In late April 2026, Rahul Gandhi walked beneath the towering canopy of Great Nicobar’s pristine rainforest – one of India’s last untouched wildernesses. The remote island in the Andaman and Nicobar archipelago is a biodiversity hotspot and home to the indigenous Nicobarese and vulnerable Shompen tribes.

Gandhi had traveled there despite reported administrative hurdles, fulfilling a promise to a tribal delegation that had met him in Delhi earlier. When he arrived, he walked through the lush forest, calling it “easily the most beautiful forest” he had ever seen, and listened as local Nicobarese leaders shared fears of displacement, loss of ancestral lands, and cultural erosion. Gandhi’s visit came amid the Indian government’s ambitious Great Nicobar Island Development Project, a ₹81,000–92,000 crore (roughly $9–10 billion) “holistic development” initiative proposed over decades.

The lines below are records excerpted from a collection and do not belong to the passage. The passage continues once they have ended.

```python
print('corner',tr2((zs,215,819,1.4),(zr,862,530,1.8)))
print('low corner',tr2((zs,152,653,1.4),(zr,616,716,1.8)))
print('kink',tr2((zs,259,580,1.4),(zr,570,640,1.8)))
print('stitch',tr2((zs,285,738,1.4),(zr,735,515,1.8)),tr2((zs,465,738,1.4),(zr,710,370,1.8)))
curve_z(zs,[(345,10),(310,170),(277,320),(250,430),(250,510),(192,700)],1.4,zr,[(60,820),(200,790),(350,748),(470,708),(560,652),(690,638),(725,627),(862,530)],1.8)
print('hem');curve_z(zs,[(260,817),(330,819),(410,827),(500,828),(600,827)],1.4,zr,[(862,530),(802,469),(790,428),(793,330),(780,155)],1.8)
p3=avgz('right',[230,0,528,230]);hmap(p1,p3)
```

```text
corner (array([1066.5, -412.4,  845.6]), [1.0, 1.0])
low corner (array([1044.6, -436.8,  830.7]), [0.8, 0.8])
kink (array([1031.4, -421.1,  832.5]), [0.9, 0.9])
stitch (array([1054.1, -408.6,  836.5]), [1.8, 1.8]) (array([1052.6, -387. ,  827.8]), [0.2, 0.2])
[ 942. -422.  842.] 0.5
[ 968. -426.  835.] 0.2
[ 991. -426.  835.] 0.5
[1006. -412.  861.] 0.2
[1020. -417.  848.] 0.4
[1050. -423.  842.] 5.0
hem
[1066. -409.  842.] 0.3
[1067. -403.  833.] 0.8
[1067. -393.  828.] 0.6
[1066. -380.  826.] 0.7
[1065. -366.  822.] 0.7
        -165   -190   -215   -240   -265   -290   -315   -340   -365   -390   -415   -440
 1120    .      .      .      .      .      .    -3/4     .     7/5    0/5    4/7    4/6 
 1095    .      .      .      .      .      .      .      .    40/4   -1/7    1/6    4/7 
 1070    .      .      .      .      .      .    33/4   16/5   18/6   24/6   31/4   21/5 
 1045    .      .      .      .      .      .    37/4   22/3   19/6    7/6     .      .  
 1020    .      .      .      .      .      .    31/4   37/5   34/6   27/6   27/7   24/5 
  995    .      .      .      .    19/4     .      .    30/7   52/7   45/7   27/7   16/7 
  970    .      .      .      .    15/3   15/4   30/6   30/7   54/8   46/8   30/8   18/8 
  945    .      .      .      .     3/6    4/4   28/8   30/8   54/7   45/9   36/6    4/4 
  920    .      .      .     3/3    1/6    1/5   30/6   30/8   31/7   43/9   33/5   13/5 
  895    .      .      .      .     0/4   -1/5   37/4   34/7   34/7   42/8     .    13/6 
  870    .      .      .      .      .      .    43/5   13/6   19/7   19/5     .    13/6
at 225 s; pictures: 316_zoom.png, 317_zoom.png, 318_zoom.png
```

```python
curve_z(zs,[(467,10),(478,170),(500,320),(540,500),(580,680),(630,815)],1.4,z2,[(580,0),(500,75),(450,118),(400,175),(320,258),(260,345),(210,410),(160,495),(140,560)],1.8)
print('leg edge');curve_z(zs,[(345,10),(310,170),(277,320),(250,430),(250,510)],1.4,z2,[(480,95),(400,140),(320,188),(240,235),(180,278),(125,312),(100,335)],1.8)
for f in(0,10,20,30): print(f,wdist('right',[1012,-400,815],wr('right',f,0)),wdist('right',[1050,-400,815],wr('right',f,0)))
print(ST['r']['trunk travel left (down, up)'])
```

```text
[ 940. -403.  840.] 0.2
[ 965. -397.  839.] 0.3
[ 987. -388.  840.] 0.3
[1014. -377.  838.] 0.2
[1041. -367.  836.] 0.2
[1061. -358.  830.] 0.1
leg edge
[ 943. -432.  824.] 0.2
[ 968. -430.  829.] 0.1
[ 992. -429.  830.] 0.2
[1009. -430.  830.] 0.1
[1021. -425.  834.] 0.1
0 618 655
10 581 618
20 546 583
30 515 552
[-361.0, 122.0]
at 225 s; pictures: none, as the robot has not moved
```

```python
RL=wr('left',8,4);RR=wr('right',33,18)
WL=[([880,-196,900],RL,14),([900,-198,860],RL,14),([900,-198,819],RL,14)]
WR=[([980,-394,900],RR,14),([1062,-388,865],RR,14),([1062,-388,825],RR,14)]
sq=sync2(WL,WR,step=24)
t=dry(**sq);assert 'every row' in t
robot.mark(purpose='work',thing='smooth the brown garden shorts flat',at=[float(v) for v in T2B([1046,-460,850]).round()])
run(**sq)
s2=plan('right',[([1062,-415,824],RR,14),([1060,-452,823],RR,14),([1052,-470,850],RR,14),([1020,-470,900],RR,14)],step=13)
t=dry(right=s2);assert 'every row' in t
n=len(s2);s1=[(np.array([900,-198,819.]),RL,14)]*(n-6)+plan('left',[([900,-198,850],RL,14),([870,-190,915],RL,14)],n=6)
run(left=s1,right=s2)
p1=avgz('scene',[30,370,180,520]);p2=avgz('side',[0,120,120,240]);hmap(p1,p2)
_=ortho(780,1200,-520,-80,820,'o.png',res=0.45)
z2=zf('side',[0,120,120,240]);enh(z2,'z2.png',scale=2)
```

The flashpoint is the government’s massive ₹81,000-92,000 crore Great Nicobar Island Development Project. It aims to reshape 166 square kilometres of the island into a strategic economic powerhouse: a giant International Container Transshipment Terminal at Galathea Bay scaling to 16 million TEUs, a new airport, power plant, townships, and resorts.
Officials argue the project, near the vital Strait of Malacca, will supercharge India’s maritime trade, generate thousands of jobs, bolster defense in the Indian Ocean, and cut dependence on foreign ports.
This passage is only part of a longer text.